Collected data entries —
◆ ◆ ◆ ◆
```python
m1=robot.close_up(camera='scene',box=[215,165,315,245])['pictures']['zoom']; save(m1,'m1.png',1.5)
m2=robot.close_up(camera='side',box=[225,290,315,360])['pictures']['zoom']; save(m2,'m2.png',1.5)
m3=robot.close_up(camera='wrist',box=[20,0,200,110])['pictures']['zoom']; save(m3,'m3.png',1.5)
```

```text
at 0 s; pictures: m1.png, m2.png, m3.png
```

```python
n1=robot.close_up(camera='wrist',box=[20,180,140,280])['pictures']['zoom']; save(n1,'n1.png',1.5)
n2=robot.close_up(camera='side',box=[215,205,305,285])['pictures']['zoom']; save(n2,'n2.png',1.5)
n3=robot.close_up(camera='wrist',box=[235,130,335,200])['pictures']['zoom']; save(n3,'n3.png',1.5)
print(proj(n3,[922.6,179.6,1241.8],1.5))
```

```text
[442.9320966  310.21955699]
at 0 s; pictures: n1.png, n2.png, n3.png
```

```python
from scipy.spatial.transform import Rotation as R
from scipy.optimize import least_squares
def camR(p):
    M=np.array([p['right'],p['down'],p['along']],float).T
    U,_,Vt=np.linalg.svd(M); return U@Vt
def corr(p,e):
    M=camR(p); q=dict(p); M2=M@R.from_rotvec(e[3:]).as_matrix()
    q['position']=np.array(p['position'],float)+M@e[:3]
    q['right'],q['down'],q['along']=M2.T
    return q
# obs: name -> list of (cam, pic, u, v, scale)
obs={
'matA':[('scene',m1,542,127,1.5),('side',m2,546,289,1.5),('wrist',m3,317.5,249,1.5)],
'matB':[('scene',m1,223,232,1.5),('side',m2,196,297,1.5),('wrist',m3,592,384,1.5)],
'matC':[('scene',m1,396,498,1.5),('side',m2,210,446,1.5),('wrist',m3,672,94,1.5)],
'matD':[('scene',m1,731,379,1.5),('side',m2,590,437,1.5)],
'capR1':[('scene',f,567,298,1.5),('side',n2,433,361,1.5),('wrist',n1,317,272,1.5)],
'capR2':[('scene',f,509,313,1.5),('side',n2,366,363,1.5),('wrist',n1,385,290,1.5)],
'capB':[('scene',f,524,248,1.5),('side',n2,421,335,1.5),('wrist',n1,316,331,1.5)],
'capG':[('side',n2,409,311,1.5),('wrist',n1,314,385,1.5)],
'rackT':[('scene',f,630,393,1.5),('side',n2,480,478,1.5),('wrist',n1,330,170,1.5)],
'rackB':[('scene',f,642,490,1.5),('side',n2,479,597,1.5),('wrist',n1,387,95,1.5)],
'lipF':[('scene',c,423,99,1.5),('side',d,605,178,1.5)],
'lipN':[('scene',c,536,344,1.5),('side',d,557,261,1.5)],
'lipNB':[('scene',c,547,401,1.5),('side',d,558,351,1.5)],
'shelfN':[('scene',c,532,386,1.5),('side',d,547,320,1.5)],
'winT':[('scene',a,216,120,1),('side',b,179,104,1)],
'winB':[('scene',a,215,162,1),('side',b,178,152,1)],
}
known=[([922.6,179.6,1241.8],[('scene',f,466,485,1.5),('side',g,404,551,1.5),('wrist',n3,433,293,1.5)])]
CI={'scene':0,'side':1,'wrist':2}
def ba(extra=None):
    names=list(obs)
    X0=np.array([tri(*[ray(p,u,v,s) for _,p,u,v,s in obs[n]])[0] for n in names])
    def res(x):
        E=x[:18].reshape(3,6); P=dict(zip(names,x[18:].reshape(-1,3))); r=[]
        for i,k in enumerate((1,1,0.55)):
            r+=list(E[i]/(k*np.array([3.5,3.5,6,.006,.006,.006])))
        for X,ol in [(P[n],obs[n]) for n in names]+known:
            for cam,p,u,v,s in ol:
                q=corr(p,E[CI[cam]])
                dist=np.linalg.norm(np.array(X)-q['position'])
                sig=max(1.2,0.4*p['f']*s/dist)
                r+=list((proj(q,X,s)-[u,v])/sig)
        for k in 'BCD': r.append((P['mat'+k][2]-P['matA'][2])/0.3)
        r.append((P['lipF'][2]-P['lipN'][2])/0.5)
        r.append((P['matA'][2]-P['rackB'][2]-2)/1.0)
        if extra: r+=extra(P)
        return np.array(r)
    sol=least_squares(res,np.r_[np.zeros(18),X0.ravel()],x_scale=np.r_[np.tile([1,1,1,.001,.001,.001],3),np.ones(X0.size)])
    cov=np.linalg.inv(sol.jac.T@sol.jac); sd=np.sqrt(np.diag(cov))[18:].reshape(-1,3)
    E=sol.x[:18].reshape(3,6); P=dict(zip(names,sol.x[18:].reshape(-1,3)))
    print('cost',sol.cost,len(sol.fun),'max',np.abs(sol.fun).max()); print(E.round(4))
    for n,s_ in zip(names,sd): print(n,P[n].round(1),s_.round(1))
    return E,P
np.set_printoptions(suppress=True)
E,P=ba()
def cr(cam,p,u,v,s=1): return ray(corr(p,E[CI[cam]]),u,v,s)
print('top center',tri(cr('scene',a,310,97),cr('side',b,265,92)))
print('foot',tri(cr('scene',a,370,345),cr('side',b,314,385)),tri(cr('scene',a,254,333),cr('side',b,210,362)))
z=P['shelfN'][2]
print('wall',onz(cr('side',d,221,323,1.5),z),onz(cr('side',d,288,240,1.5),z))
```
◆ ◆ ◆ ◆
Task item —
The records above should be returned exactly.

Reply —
```python
m1=robot.close_up(camera='scene',box=[215,165,315,245])['pictures']['zoom']; save(m1,'m1.png',1.5)
m2=robot.close_up(camera='side',box=[225,290,315,360])['pictures']['zoom']; save(m2,'m2.png',1.5)
m3=robot.close_up(camera='wrist',box=[20,0,200,110])['pictures']['zoom']; save(m3,'m3.png',1.5)
```

```text
at 0 s; pictures: m1.png, m2.png, m3.png
```

```python
n1=robot.close_up(camera='wrist',box=[20,180,140,280])['pictures']['zoom']; save(n1,'n1.png',1.5)
n2=robot.close_up(camera='side',box=[215,205,305,285])['pictures']['zoom']; save(n2,'n2.png',1.5)
n3=robot.close_up(camera='wrist',box=[235,130,335,200])['pictures']['zoom']; save(n3,'n3.png',1.5)
print(proj(n3,[922.6,179.6,1241.8],1.5))
```

```text
[442.9320966  310.21955699]
at 0 s; pictures: n1.png, n2.png, n3.png
```

```python
from scipy.spatial.transform import Rotation as R
from scipy.optimize import least_squares
def camR(p):
    M=np.array([p['right'],p['down'],p['along']],float).T
    U,_,Vt=np.linalg.svd(M); return U@Vt
def corr(p,e):
    M=camR(p); q=dict(p); M2=M@R.from_rotvec(e[3:]).as_matrix()
    q['position']=np.array(p['position'],float)+M@e[:3]
    q['right'],q['down'],q['along']=M2.T
    return q
# obs: name -> list of (cam, pic, u, v, scale)
obs={
'matA':[('scene',m1,542,127,1.5),('side',m2,546,289,1.5),('wrist',m3,317.5,249,1.5)],
'matB':[('scene',m1,223,232,1.5),('side',m2,196,297,1.5),('wrist',m3,592,384,1.5)],
'matC':[('scene',m1,396,498,1.5),('side',m2,210,446,1.5),('wrist',m3,672,94,1.5)],
'matD':[('scene',m1,731,379,1.5),('side',m2,590,437,1.5)],
'capR1':[('scene',f,567,298,1.5),('side',n2,433,361,1.5),('wrist',n1,317,272,1.5)],
'capR2':[('scene',f,509,313,1.5),('side',n2,366,363,1.5),('wrist',n1,385,290,1.5)],
'capB':[('scene',f,524,248,1.5),('side',n2,421,335,1.5),('wrist',n1,316,331,1.5)],
'capG':[('side',n2,409,311,1.5),('wrist',n1,314,385,1.5)],
'rackT':[('scene',f,630,393,1.5),('side',n2,480,478,1.5),('wrist',n1,330,170,1.5)],
'rackB':[('scene',f,642,490,1.5),('side',n2,479,597,1.5),('wrist',n1,387,95,1.5)],
'lipF':[('scene',c,423,99,1.5),('side',d,605,178,1.5)],
'lipN':[('scene',c,536,344,1.5),('side',d,557,261,1.5)],
'lipNB':[('scene',c,547,401,1.5),('side',d,558,351,1.5)],
'shelfN':[('scene',c,532,386,1.5),('side',d,547,320,1.5)],
'winT':[('scene',a,216,120,1),('side',b,179,104,1)],
'winB':[('scene',a,215,162,1),('side',b,178,152,1)],
}
known=[([922.6,179.6,1241.8],[('scene',f,466,485,1.5),('side',g,404,551,1.5),('wrist',n3,433,293,1.5)])]
CI={'scene':0,'side':1,'wrist':2}
def ba(extra=None):
    names=list(obs)
    X0=np.array([tri(*[ray(p,u,v,s) for _,p,u,v,s in obs[n]])[0] for n in names])
    def res(x):
        E=x[:18].reshape(3,6); P=dict(zip(names,x[18:].reshape(-1,3))); r=[]
        for i,k in enumerate((1,1,0.55)):
            r+=list(E[i]/(k*np.array([3.5,3.5,6,.006,.006,.006])))
        for X,ol in [(P[n],obs[n]) for n in names]+known:
            for cam,p,u,v,s in ol:
                q=corr(p,E[CI[cam]])
                dist=np.linalg.norm(np.array(X)-q['position'])
                sig=max(1.2,0.4*p['f']*s/dist)
                r+=list((proj(q,X,s)-[u,v])/sig)
        for k in 'BCD': r.append((P['mat'+k][2]-P['matA'][2])/0.3)
        r.append((P['lipF'][2]-P['lipN'][2])/0.5)
        r.append((P['matA'][2]-P['rackB'][2]-2)/1.0)
        if extra: r+=extra(P)
        return np.array(r)
    sol=least_squares(res,np.r_[np.zeros(18),X0.ravel()],x_scale=np.r_[np.tile([1,1,1,.001,.001,.001],3),np.ones(X0.size)])
    cov=np.linalg.inv(sol.jac.T@sol.jac); sd=np.sqrt(np.diag(cov))[18:].reshape(-1,3)
    E=sol.x[:18].reshape(3,6); P=dict(zip(names,sol.x[18:].reshape(-1,3)))
    print('cost',sol.cost,len(sol.fun),'max',np.abs(sol.fun).max()); print(E.round(4))
    for n,s_ in zip(names,sd): print(n,P[n].round(1),s_.round(1))
    return E,P
np.set_printoptions(suppress=True)
E,P=ba()
def cr(cam,p,u,v,s=1): return ray(corr(p,E[CI[cam]]),u,v,s)
print('top center',tri(cr('scene',a,310,97),cr('side',b,265,92)))
print('foot',tri(cr('scene',a,370,345),cr('side',b,314,385)),tri(cr('scene',a,254,333),cr('side',b,210,362)))
z=P['shelfN'][2]
print('wall',onz(cr('side',d,221,323,1.5),z),onz(cr('side',d,288,240,1.5),z))
```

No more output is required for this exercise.